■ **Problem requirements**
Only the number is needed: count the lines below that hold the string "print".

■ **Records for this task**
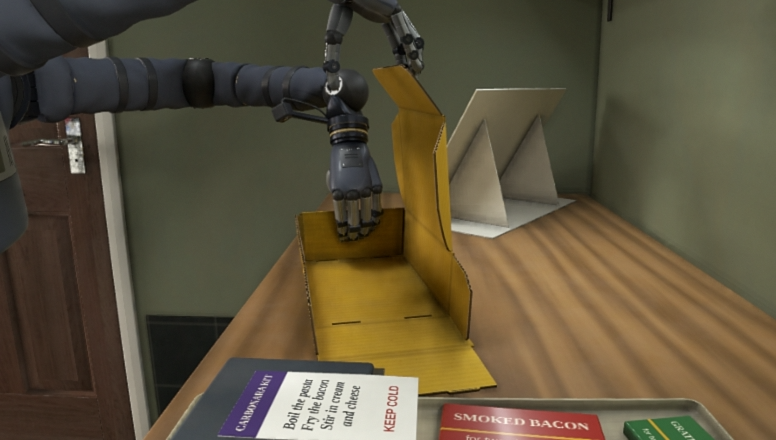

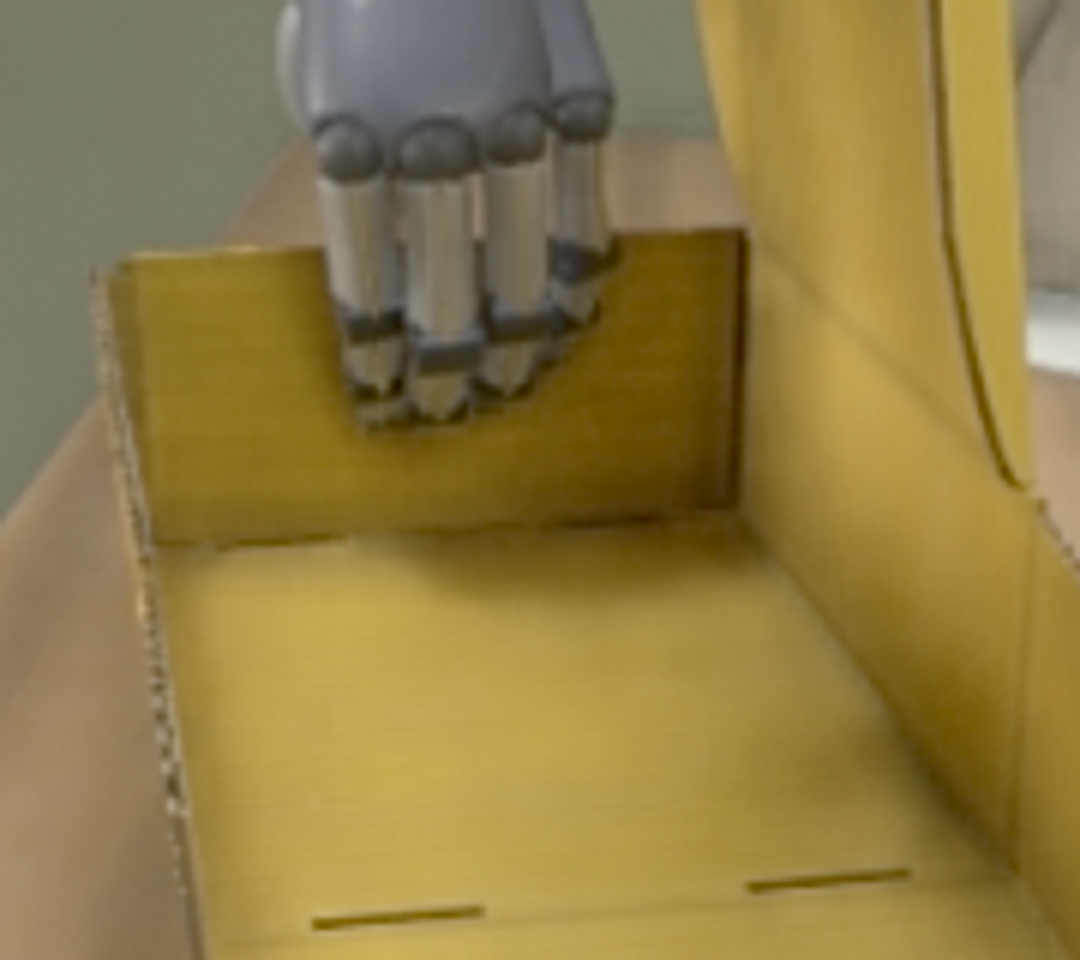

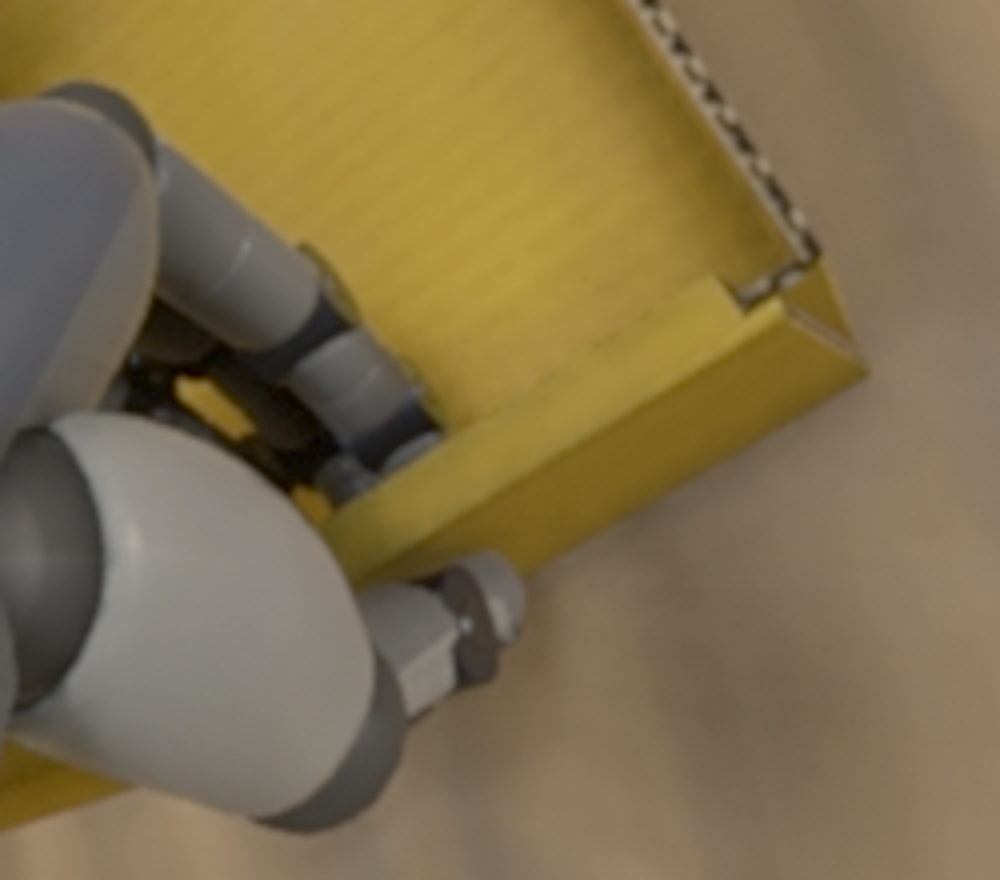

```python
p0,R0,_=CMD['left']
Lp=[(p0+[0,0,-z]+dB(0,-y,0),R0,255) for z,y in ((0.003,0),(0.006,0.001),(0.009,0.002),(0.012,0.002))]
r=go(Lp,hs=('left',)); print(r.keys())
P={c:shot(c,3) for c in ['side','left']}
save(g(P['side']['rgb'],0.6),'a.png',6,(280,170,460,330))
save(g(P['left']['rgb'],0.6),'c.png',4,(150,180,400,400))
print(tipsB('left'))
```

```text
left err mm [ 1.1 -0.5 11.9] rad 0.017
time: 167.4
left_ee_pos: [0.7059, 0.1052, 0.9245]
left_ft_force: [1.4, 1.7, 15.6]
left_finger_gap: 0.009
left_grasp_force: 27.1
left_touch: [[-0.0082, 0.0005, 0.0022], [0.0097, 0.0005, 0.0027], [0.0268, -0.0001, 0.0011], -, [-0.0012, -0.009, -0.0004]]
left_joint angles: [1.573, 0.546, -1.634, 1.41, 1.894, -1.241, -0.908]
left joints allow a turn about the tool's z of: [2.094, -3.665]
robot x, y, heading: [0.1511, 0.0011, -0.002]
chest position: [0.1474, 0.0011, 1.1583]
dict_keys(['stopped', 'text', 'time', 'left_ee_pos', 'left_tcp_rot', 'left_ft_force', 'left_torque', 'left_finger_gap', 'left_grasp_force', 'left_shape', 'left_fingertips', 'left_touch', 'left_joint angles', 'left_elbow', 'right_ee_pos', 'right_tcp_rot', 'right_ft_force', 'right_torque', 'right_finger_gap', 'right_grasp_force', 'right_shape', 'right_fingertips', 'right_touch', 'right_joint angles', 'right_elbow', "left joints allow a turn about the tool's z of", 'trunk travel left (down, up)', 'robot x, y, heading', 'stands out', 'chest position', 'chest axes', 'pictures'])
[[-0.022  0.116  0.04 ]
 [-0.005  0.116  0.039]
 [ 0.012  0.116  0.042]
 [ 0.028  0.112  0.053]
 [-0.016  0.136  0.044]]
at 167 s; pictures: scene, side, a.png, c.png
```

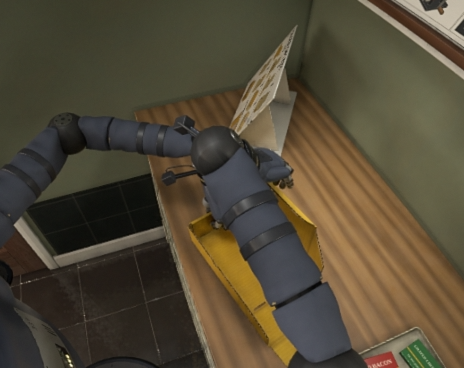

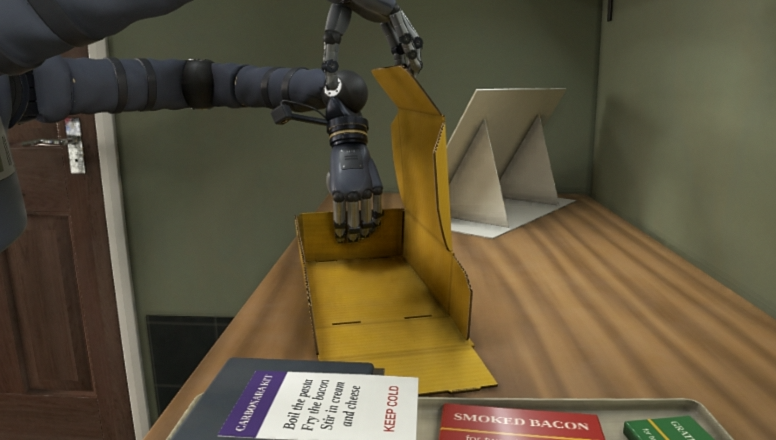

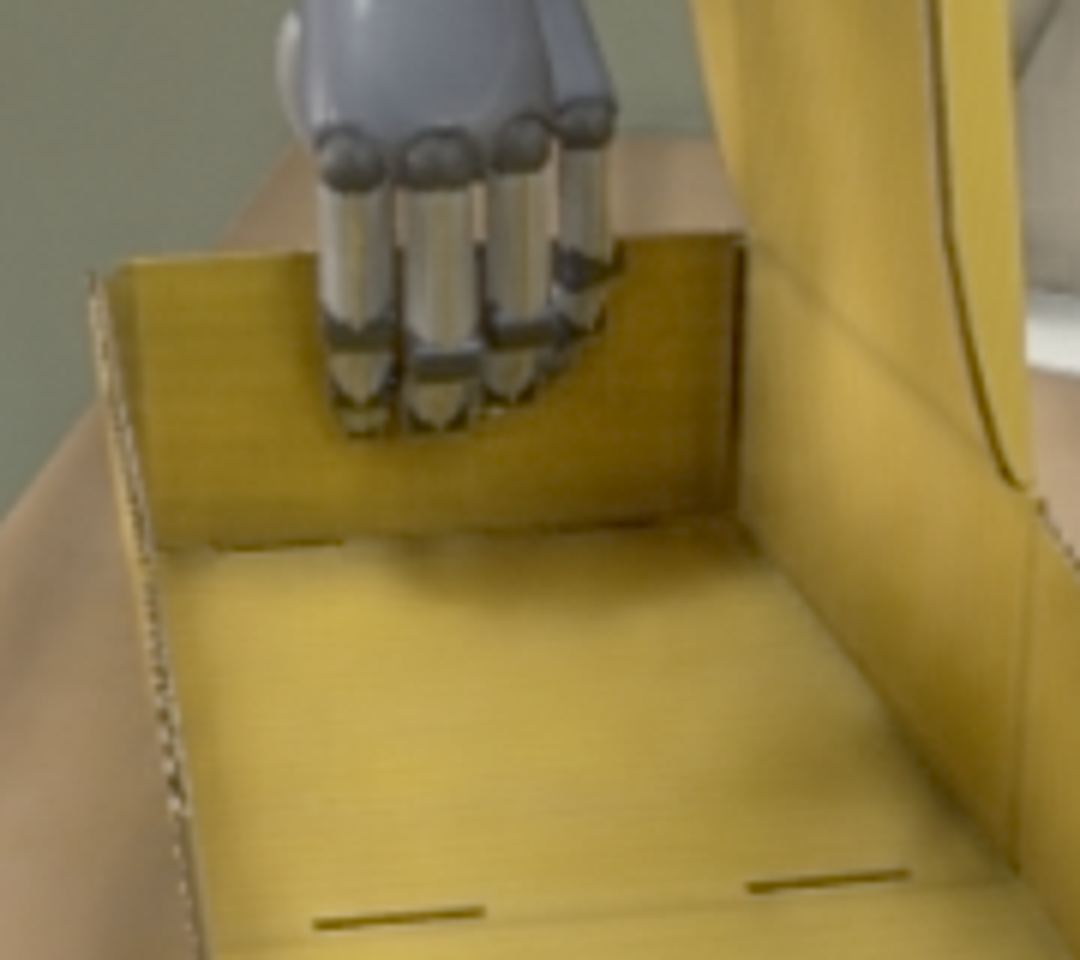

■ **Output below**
2